Increased productivity when working with your projects
The C# editor in Visual Studio for Mac will be built on top of the same Roslyn backend used by Visual Studio on Windows and will see continuous improvements. In Visual Studio 2017 for Mac (version 7.7), we will enable the Roslyn-powered brace completion and indentation engine which helps improve your efficiency and productivity while writing C# code. We’re also making our quick fixes and code action more discoverable by introducing a light-bulb experience. With the light bulb, you’ll see recommendations highlighted inline in the editor as you code, with quick keyboard actions to preview and apply the recommendations. In the Visual Studio 2019 for Mac release, we’ll also dramatically reduce the time it takes you to connect to your source code and begin working with it in the product, by introducing a streamlined “open from version control” dialog with a brand-new Git-focused workflow.
.NET Core and ASP.NET Core support
In future updates to Visual Studio 2017 for Mac, we will add support for .NET Core 2.2. We will add the ability to publish ASP.NET Core projects to a folder. We will also add support for Azure Functions 2.0, as well as update the New Functions Project dialog to support updating to the latest version of Azure Functions tooling and templates. In Visual Studio 2019 for Mac, we will add support for .NET Core 3.0 when it becomes available in 2019. We will add more ASP.NET Core templates and template options to Visual Studio for Mac and improve the Azure publishing options. Finally, building upon the code editor changes described above, we will improve all our language services supporting ASP.NET Core development including Razor, JavaScript and TypeScript.
Xamarin support
Visual Studio For Mac
In addition to continuing to make improvements to the Xamarin platform itself, we will focus on improving Android build performance and improving the reliability of deploying iOS and Android apps. We will make it easy to acquire the Android emulators from within the Visual Studio for Mac IDE. Finally, we aim to make further improvements in the Xamarin.Forms Previewer and the Xamarin.Android Designer as well as the XAML language service for Xamarin Forms.
Unity support
We continue to invest in improving the experience of game developers using Unity to write and debug cross platform games as well as 2D and 3D content using Visual Studio for Mac. Unity now supports a .NET 4.7 and .NET Standard 2.0 profile, and we’re making sure that Visual Studio for Mac works out of the box to support those scenarios. Unity 2018.3 ships with Roslyn, the same C# compiler that is used with Visual Studio for Mac, and we’re enabling this for your IDE. In addition to this, we’ll be bringing our fine-tuned Unity debugger from the Visual Studio Tools for Unity to Visual Studio for Mac for a more reliable and faster Unity debugging experience.

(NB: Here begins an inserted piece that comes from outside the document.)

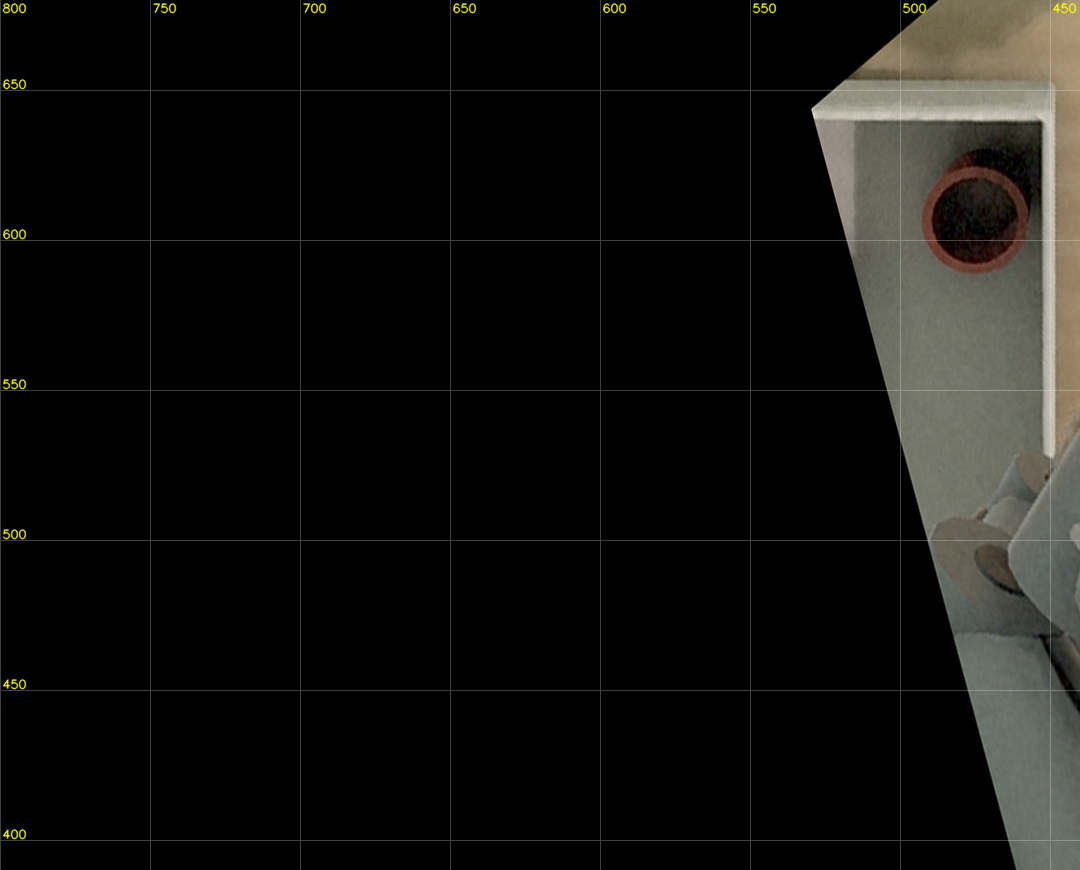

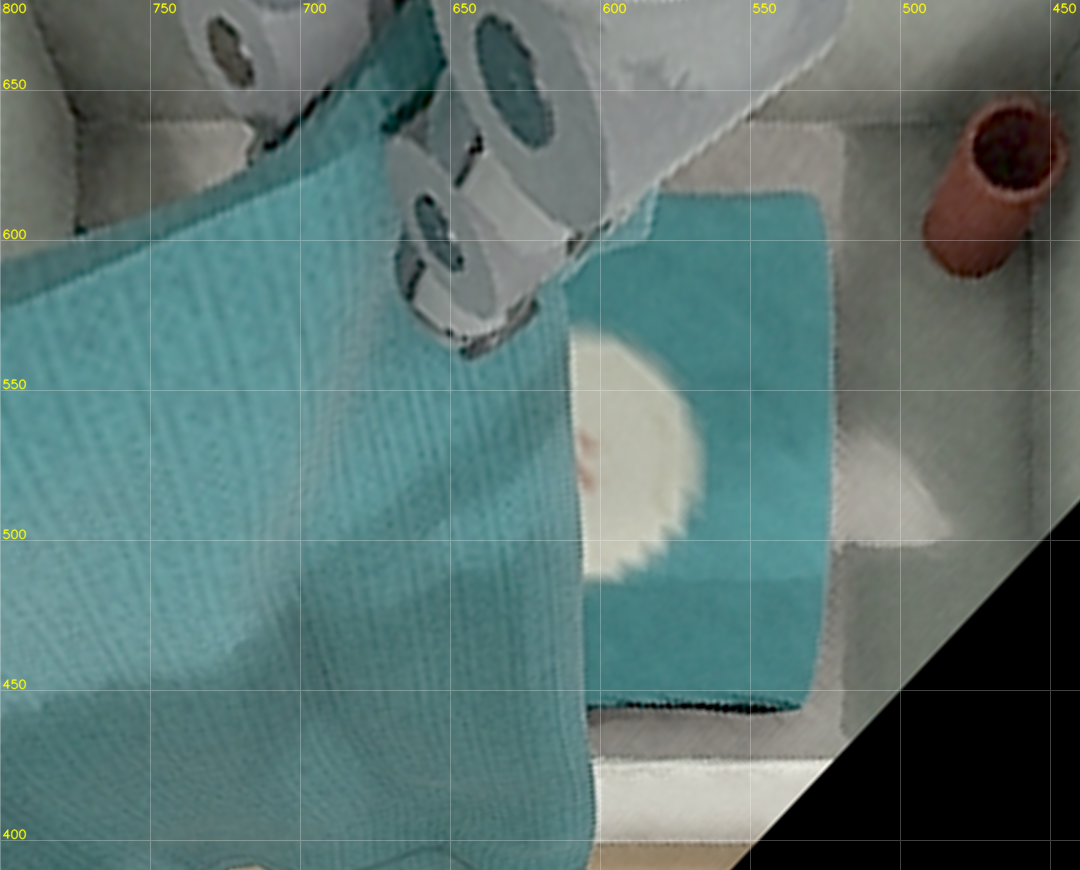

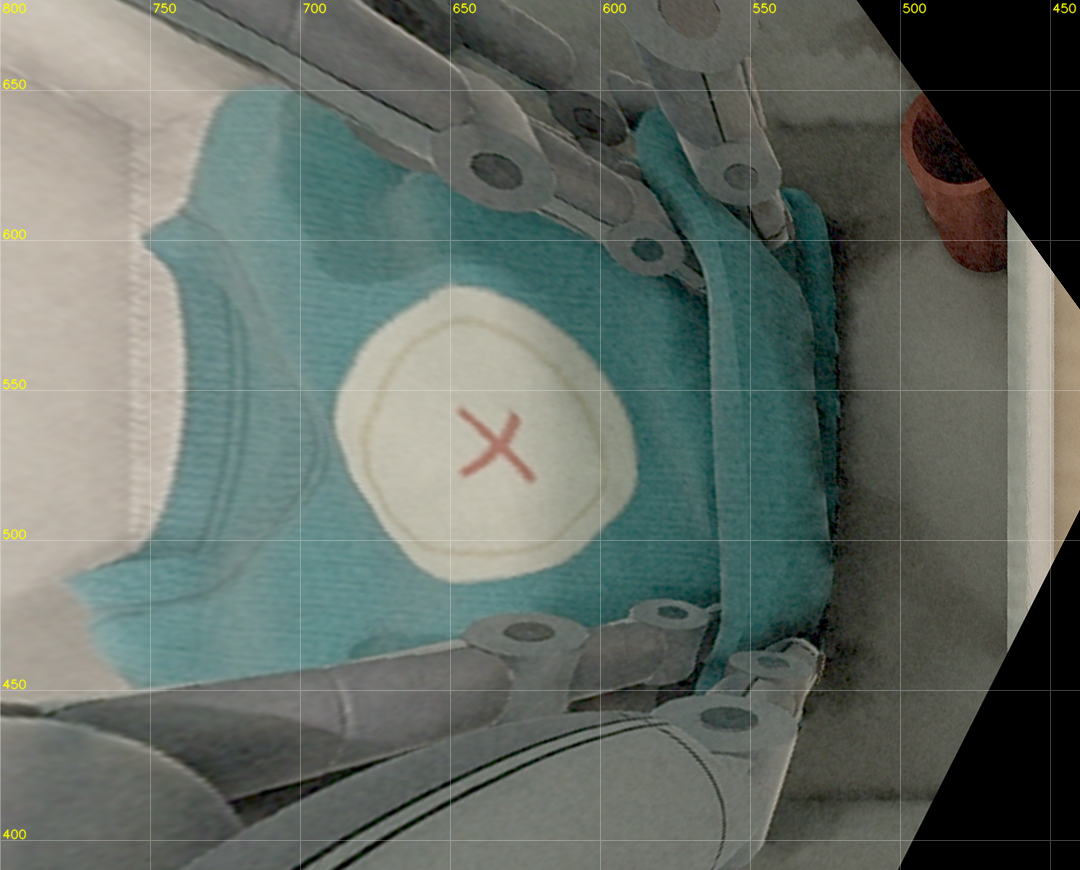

Xamarin Visual Studio For Mac
Help us shape Visual Studio 2019 for Mac!
Xamarin Forms Visual Studio 2017
By supporting installation of both versions of the product side-by-side, we’ll make it easy for you to try out the Visual Studio 2019 for Mac preview releases while we are still also working on the stable Visual Studio 2017 for Mac releases in parallel.
Visual Studio For Mac Os X
We don’t have preview bits to share with you just yet, but we wanted to share our plans early so you can help us shape the product with your feedback that you can share through our Developer Community website. We will update our roadmap for Visual Studio for Mac once a quarter to reflect any significant changes. We will also post an update to our roadmap for Visual Studio soon.